活性会議の会長には山田勝文・諏訪市長が就任。事業を具体的に推進する実行委員会の委員長には、「浜の湯」の松坂雄一副社長が就いた。9月末までに地域全体の構想を示すグランドデザインと、具体策を掲げるアクションプランを策定する。
今年11月には、体験プログラムなどの有効性を検証するため、大分県の別府八湯温泉博覧会(オンパク)の手法を用いた「諏訪版オンパク」を試験的に開催する。諏訪湖周辺の岡谷市、下諏訪町とも連携し、1週間程度の開催期間で15の体験プログラムを展開する予定。
このほか観光客の囲い込みや旅行会社を通じた情報発信強化のための事業に取り組む。観光客の囲い込みでは、観光客も滞在中は「住民」と考える発想に基づいて「観光住民票」という制度を作って顧客を登録、ウェブサイトなどを介した情報発信に活用する。旅行会社を通じた情報発信では、これまでの画一的な宣伝のあり方を見直し、戦略的な誘客活動を目指す。

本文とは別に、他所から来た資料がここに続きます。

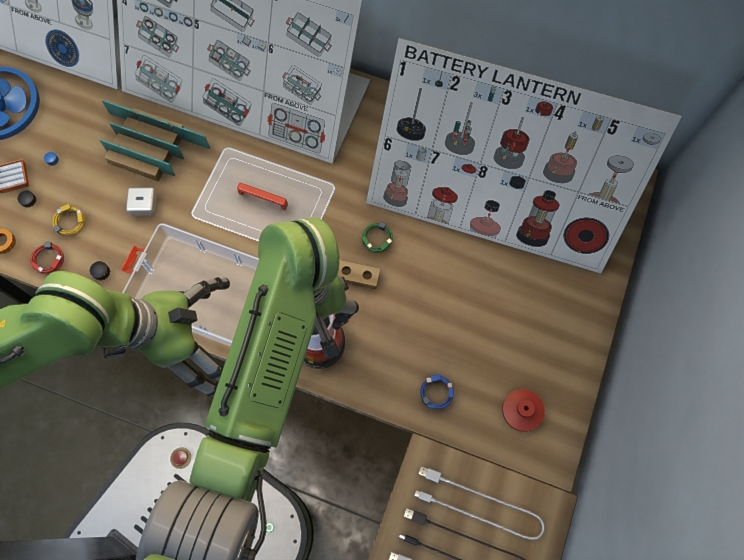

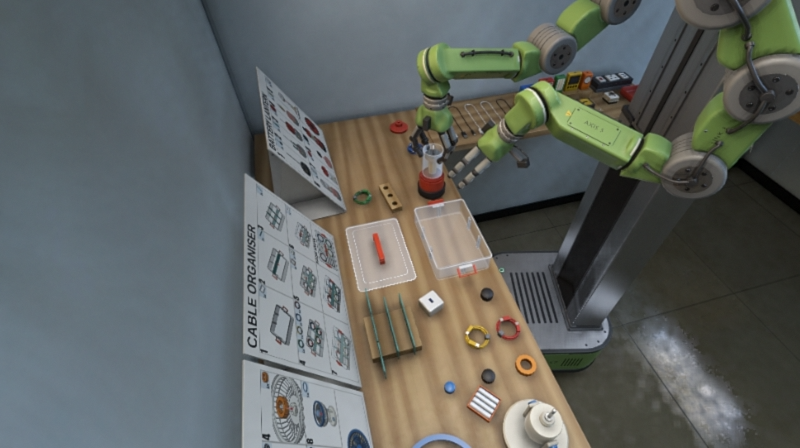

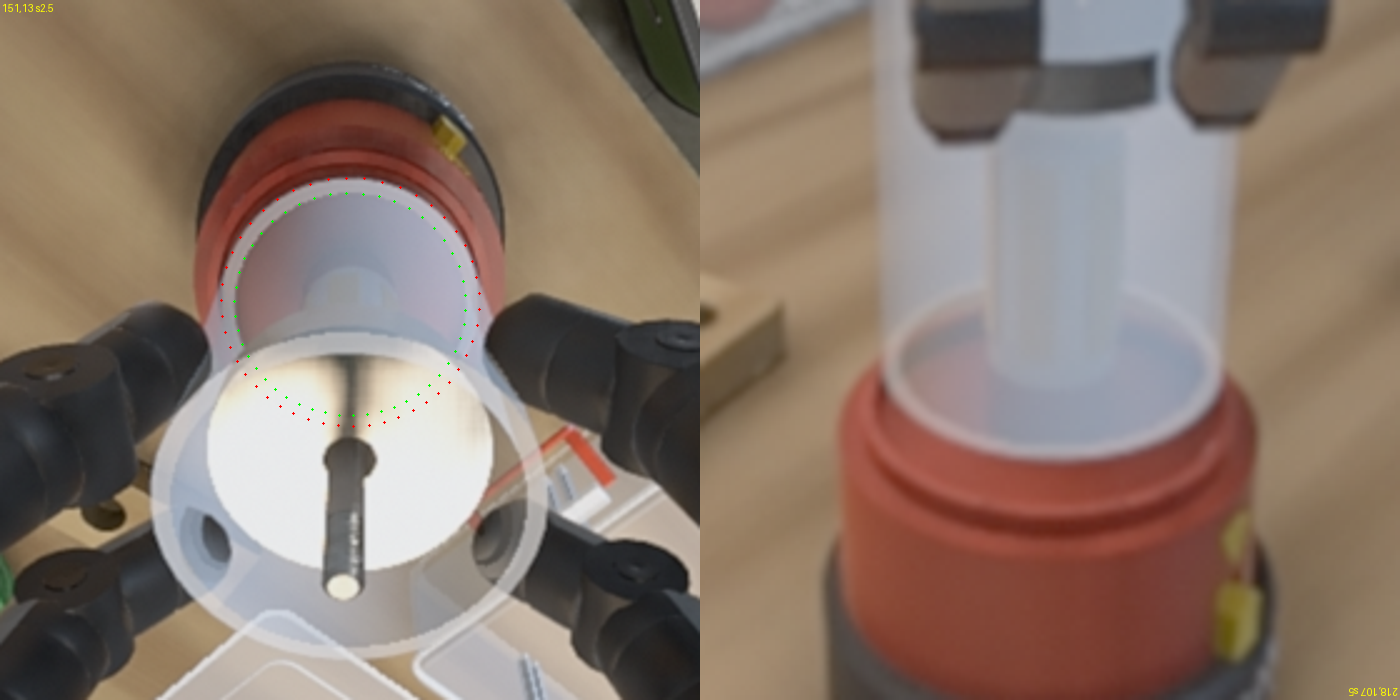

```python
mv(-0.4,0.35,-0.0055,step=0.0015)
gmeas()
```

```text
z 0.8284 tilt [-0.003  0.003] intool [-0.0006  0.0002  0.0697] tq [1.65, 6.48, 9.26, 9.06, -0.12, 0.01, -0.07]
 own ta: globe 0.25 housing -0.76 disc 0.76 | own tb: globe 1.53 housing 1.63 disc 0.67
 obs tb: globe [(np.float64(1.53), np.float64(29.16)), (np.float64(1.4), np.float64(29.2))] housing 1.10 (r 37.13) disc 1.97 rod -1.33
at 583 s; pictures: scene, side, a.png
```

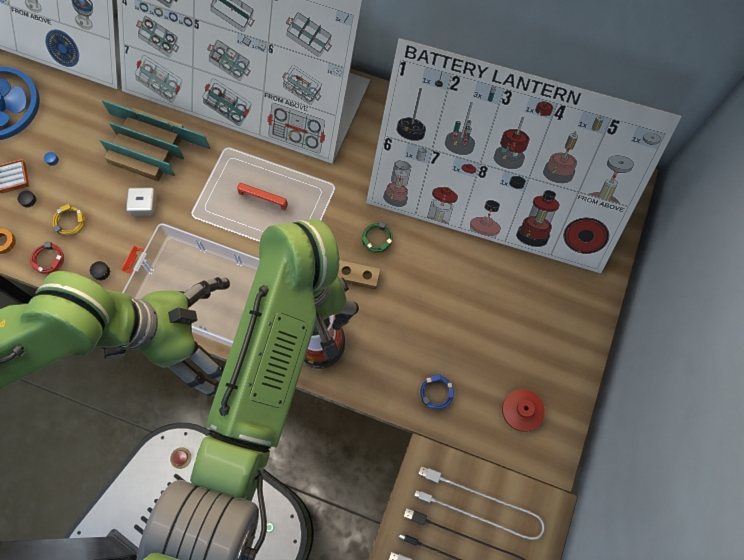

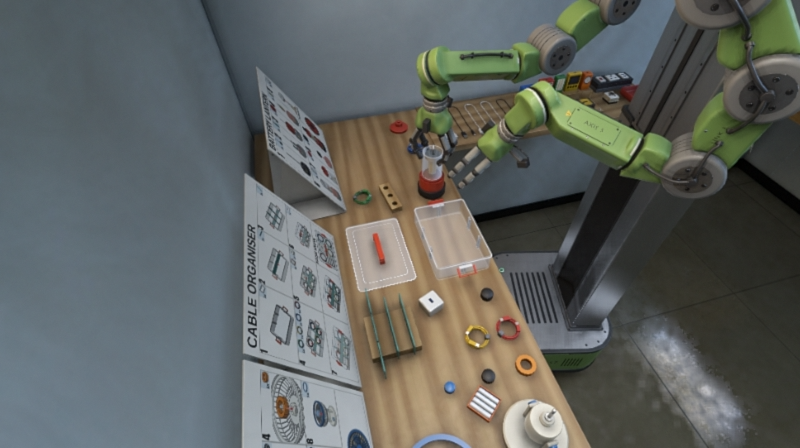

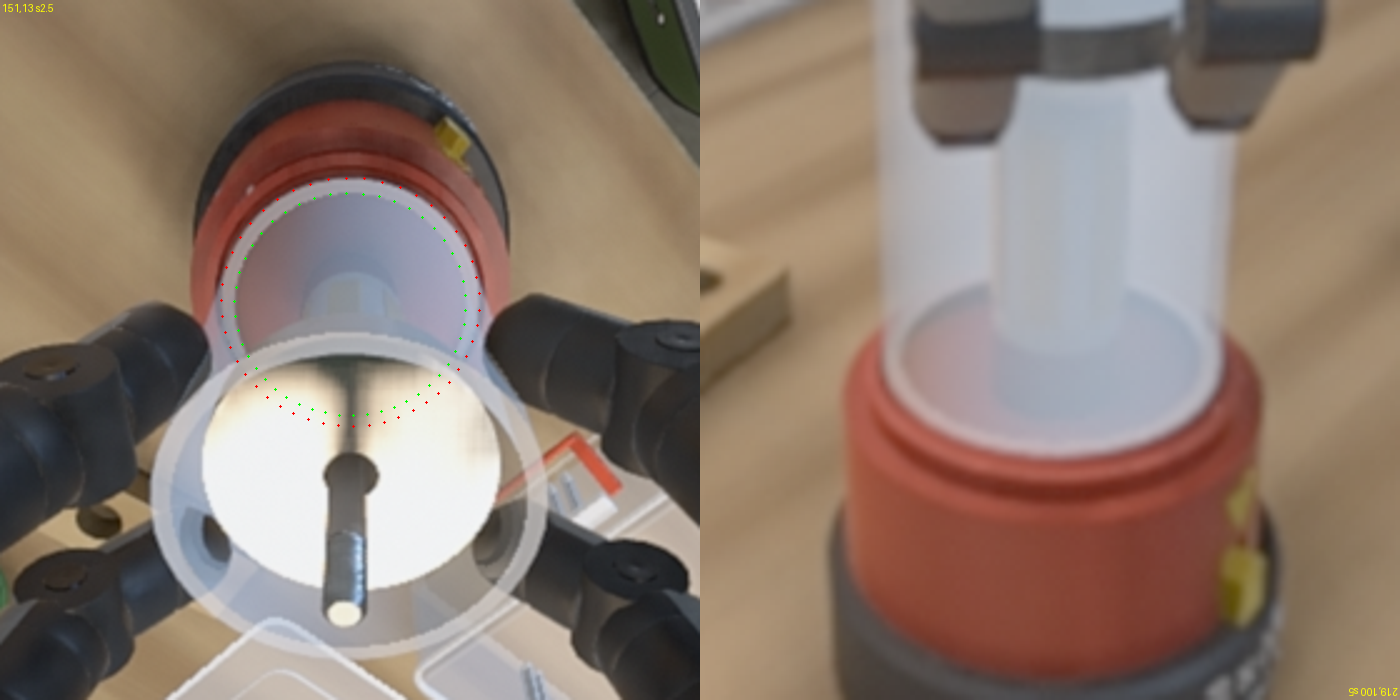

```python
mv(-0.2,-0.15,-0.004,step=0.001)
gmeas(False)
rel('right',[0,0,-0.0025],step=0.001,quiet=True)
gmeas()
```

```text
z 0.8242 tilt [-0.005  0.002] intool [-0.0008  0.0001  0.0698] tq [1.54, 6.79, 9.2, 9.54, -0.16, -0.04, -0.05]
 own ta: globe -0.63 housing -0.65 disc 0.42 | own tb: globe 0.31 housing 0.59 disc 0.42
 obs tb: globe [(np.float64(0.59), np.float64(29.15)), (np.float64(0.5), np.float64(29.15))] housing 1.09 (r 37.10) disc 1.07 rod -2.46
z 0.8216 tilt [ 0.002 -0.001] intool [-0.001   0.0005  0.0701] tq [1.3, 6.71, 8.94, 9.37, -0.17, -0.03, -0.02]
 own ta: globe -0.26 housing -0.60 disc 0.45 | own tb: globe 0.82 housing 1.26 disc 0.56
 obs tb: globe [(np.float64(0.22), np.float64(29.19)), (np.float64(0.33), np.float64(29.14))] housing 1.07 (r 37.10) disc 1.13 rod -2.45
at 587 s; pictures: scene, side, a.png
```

諏訪商工会議所の堀内義彦専務理事は「情報発信と受け入れ、両面から取り組みたい。旅行者のニーズが多様化する中で、個人客に向けて、あるいは旅行会社に向けて戦略的な誘客策を立案するのと同時に、時間消費型で宿泊につながる新しい観光プログラムを構築したい」と話している。